De avond die te vlug nacht werd was een grote verzameling van gedachten waaruit je pas ontwaakte in de morgen van een totaal nieuwe dag. Nieuw om verschillende redenen die je kende en andere die verborgen bleven, een ervan was dat je iets schrijven wou vandaag dat je nog nooit geschreven had, een experiment, een toevoegsel dat beantwoorden zou aan de speciale sfeer waarin je was toen je neerzat om je blog te brengen. Het kwam er echter op aan, zoals het altijd gebeurt, de eerste zin te vinden, een zin zoals deze van T.S.Eliot, waar je gisteren op alludeerde en waarmee hij zijn ‘The Waste Land’ begint: ‘April is the cruellest month…’.
Maar je bent geen T.S. Eliot, en zult er nooit een worden. Een feit echter, staat als een paal boven water, had je, op die bepaalde dag in je leven, een bepaalde dichtbundel niet uitzijn rek genomen, je zou niet geschreven hebben zoals je nu al meer dan vijftig jaar bezig bent.

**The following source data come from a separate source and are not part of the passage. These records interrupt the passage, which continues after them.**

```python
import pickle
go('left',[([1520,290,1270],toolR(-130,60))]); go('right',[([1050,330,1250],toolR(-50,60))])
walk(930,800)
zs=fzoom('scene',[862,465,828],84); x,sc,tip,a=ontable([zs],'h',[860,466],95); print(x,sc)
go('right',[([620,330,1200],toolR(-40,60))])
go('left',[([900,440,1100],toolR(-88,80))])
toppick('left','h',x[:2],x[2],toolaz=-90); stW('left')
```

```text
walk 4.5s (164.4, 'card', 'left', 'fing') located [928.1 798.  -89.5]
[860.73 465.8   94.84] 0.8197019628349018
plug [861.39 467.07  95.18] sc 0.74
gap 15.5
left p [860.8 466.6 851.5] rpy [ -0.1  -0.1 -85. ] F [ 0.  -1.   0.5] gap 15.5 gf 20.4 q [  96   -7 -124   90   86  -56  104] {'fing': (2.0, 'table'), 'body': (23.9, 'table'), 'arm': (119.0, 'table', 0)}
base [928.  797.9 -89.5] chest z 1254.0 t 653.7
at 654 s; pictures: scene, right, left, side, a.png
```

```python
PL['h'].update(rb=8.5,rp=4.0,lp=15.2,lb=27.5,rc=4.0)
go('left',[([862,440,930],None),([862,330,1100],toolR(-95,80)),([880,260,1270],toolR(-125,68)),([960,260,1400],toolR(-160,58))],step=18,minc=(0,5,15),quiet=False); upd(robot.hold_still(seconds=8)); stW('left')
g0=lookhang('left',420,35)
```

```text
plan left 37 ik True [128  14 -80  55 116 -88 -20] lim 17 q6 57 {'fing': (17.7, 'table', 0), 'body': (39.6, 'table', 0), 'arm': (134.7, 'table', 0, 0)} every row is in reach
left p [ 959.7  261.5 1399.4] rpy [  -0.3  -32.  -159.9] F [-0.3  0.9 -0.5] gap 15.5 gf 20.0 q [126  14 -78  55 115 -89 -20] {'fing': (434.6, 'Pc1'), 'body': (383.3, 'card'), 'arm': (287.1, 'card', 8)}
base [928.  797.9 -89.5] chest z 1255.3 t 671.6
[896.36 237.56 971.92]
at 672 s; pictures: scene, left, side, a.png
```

Of, hoe het kan dat de impact van die eerste verzen die je toen las, een wereld geopend heeft die eigen is aan je manier van schrijven. Het is niet vandaag dat ik me realiseer, hoe ik werd wie ik werd als het op woorden versieren aan komt, ik heb dit al herhaalde malen laten blijken, wellicht zelfs geschreven en ik kom er nooit meer van los.
Wat is er dan nieuw aan wat ik schrijven wou vandaag, eigenlijk niets, nada. Er is wel een vaag idee van wat ik zou willen zeggen maar het is te vaag opdat het plots iets duidelijker zou worden hoe het moet. Het komt wel, maar of het vandaag zal zijn of later, of nooit, blijft me nog een vraagteken. De hoop is er, voorlopig blijft het daar bij, maar wat ik nog zeggen wou over Eliot is dat hij mijn oceaan is geweest waarop ik gevaren heb, ik zat, ik leefde in, en met het filosofisch aspect van zijn eerste versregels:
‘Time present and time past / Are both perhaps present in time future, / And time future contained in time past.’
‘Perhaps’, zegt hij, ‘perhaps present in time future’. Hij verkoos dus nog even te twijfelen, het nog niet te stellen als een absolute waarheid. Herman Servotte[1], die evenals ik, ‘mee gesleurd’ werd door de ‘Four Quartets’, heeft dit niet opgemerkt, heeft de ‘perhaps’ er bij genomen zonder er zich vragen over te stellen. Nochtans, is het een belangrijk woord, dan toch voor mij, anders zou ik er niet over uitweiden.
Het is echter niet vandaag dat die ‘perhaps’ mijn aandacht vraagt, ik heb er altijd met een zekere schroom, zelfs achterdocht, naar op gekeken, omdat ik van oordeel was, dat alles wat geweest is in ons leven, bepalend is geweest voor wat er daarna kwam en nog komen zal. Dat er niets is dat er niet moest zijn en als het er was, het nodig was opdat zou zijn wat is. Ik kan dit blijven herhalen, maar je kunt niets wegnemen uit het vorige en toch zijn waar en wie je bent.
Wat ik nu schrijf is volledig in de trant van Eliot, dit is waarover hij ook schrijven zou, zelfs als hij het niet zou gedaan hebben, dan was het een zin uit zijn poëtische gedachtenwereld die ongeschreven is gebleven bij hem.
IK durf dus besluiten dat wat die ‘perhaps’ betreft, die er staat omwille van het ritme in de zin, omwille van het feit dat ‘perhaps present in time future’, beter klinkt dan het naakte ‘present in time future.’[2]
Heb ik dan toch iets nieuw geschreven?
[1] Herman Servotte: ‘T.S.Eliot, De Four Quartets, uitgeverij de Nederlansdsche Boekhandel, Antwerpen/Amsterdam, 1974.
[2] Bij Dante, in de openingszinnen van zijn Inferno komt er ook iets dergelijks voor: hij schrijft: ‘ Nel mezzo del cammin di nostra vita mi ritrovai per una selva oscura… dus niet, wat je normaal verwachten kunt: ‘mi trovai’, maar ‘mi ritrovai’, hij vond zich terug in een donker woud: hij was er al geweest, was terug gekomen en zou er nu over schrijven.